Hand, foot and mouth disease (HFMD) is a highly contagious disease among young children worldwide. It has become a global public health safety problem, especially in the Asia-Pacific region. The main pathogens of HFMD are enteroviruses, among which Enterovirus-A71 (Enterovirus 71, EV71) and Coxsackievirus-A16 (Coxsackievirus A 16, CVA16) are the most common viruses. At present, the pathogenic mechanism of EV71 and CVA16 is not fully understaood. There is no effective anti-enterovirus drug that has been developed to treat HFMD caused by EV71 or CVA16 infection.

Enteroviruses usually use host cell trafficking or metabolic pathways to facilitate viral replication. However, how EV71/CVA16 virus manipulates the host system for viral replication remains to be further elucidated. In order to systematically screen the host factors involved in EV71 infection, we performed a genome-wide CRISPR-Cas9 knockout screen and identified candidate host factors, including LAMTOR3. We then knocked out LAMTOR3 in both HeLa and RD cells and found that LAMTOR3 deficiency significantly inhibited cell death caused by the infection of EV71 or CVA16. LAMTOR3 is a subunit of the Ragulator complex, which consists of LAMTOR1, LAMTOR2, LAMTOR3, LAMTOR4, and LAMTOR5. Either deletion of LAMTOR1 or silenceof LAMTOR2 or LAMTOR4 significantly inhibited EV71-induced cell death.

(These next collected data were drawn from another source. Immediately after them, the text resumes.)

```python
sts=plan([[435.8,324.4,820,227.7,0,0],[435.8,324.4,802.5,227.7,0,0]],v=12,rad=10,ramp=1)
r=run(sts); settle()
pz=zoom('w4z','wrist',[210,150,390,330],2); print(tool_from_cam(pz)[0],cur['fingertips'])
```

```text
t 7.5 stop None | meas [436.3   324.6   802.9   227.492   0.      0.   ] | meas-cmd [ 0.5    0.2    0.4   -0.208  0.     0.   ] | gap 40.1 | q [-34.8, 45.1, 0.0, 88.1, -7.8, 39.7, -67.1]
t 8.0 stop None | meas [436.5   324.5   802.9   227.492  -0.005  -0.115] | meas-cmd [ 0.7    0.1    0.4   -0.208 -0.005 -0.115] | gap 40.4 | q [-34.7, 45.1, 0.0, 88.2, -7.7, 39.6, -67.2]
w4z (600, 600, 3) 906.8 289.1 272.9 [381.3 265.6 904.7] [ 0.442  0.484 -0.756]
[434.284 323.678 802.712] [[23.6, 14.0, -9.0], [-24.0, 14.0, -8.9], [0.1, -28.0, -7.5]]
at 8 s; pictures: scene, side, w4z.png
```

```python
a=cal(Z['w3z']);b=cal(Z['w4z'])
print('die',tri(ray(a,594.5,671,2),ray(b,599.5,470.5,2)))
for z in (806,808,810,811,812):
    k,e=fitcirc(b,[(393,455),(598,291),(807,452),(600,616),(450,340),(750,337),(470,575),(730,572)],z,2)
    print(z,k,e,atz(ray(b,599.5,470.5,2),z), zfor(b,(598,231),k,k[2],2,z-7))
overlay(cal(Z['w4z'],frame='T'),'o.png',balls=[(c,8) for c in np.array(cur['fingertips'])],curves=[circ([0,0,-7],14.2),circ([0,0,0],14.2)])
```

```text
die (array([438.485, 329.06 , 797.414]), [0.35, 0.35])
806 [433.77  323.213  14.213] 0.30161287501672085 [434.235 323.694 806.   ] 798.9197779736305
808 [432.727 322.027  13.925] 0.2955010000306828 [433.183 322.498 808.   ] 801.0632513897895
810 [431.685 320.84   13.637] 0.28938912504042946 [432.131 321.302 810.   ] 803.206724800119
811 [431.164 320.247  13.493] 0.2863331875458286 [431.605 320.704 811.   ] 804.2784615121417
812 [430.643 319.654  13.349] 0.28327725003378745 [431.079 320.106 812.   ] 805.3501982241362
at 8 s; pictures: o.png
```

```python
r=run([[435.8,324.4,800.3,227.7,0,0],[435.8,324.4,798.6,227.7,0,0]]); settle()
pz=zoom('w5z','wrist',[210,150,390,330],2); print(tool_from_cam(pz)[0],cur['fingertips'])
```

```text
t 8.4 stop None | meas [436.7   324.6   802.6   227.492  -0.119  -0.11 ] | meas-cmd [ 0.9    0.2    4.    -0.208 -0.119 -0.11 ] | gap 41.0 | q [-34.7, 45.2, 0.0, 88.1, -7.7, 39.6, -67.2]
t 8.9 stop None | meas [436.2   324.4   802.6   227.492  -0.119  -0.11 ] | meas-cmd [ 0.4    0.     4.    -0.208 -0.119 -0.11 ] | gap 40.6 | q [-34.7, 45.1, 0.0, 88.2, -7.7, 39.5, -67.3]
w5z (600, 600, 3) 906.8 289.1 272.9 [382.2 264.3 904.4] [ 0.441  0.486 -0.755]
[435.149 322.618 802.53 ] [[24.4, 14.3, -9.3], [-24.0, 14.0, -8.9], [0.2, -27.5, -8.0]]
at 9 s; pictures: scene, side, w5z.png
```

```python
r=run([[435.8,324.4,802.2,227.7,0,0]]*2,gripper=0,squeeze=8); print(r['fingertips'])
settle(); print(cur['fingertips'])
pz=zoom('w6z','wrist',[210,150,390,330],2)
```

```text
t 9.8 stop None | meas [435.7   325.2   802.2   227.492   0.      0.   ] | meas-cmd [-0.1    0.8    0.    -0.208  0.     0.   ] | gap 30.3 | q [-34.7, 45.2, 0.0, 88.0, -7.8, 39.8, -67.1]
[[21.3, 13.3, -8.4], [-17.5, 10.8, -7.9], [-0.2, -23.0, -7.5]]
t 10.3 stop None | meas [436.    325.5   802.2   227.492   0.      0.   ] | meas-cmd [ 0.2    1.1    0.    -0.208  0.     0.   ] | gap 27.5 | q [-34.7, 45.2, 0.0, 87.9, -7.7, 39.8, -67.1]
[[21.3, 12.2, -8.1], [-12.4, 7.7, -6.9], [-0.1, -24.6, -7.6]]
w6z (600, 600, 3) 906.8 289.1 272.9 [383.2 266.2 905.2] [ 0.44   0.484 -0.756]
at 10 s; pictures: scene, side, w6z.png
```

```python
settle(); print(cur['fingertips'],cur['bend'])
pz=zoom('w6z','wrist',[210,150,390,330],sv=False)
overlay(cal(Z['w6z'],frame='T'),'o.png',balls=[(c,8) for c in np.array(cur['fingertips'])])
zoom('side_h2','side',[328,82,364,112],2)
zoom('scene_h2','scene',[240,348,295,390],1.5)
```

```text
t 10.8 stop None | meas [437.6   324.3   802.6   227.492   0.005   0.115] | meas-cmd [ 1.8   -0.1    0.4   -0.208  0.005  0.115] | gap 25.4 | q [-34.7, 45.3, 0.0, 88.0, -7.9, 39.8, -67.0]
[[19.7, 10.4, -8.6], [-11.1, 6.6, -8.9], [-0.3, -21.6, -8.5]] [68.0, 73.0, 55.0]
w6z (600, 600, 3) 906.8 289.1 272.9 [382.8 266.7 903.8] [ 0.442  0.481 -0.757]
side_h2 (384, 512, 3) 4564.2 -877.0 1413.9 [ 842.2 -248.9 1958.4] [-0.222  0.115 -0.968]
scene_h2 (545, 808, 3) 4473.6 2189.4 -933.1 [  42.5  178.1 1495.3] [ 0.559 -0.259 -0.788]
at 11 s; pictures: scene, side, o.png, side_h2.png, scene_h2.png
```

Furthermore, we found that the deletion of Ragulator did not inhibit the binding of EV71 to cells and the entry of EV71 into cells. Notably, the deletion of Ragulator significantly inhibited the replication of EV71 RNA. As a guanylate exchange factor, Ragulator can activate the Rags complex. We further found that the deletion of RagB also inhibited the replication of EV71 RNA. These results suggest that the Ragulator-Rag complex is required for EV71 replication. mTORC1 is localized on the surface of the lysosome near the cytoplasm through the Ragulator-Rag complex. We obsereved that EV71 infection induced mTORC1 activation. Inhibition of mTORC1 activity reduced the viral titer of EV71, indicating that the Ragulator-Rag complex promotes mTORC1 activation to facilitate EV71 replication.

To further explore the regulation of EV71 replication by the Ragulator-Rag complex, we found that the 3D protein of EV71 was recruited to the surface of lysosomes by Ragulator-Rag complexes using multiple technologies including co-immunoprecipitation, proximity ligation (PLA) and immunofluorescence. The Ragulator-Rag complex is anchored to the lysosome via LAMTOR1, which requires G2, C3 and C4 amino acids at the N-terminus of LAMTOR1. We generated a mutant form of LAMTOR1 in which G2, C3, and C4 were mutated to alanine (LAMTOR1-3A) that lost the ability to anchor to the lysosome surface. In the cells expressing LAMTOR1-3A mutant, the 3D protein of EV71 failed to localize to the lysosome surface, and the replication of EV71 viral RNA was significantly inhibited. Moreover, the Ragulator-Rag complex is required for CVA16 replication. Thus, our results demonstrate that the Ragulator-Rag-3D axis mediates the replication of EV71 and CVA16.

To develop new anti-EV71 drugs, a previous study in our laboratory had screened a library of small-molecule compounds and identified candidate compounds that affected EV71 replication. We found that one of the candidate compounds (ZHSI-318) not only inhibited the replication of EV71 and CVA16 viruses, but also significantly reduced the anchoring of 3D of EV71 and CVA16 to the lysosome surface. Pyroptosis of EV71-infected cells is considered as an important mechanism of viral pathogenesis. We found that ZHSI-318 significantly inhibited EV71 virus-induced pyroptosis. Moreover, in vivo experiments showed that ZHSI-318 effectively blocked the replication of EV71 in mice, indicating that ZHSI-318 has the potential to protect mice against EV71 infection. Therefore, our study indicates that ZHSI-318 has the potential for use in the development of anti-viral therapyfor the treatment of HFMD.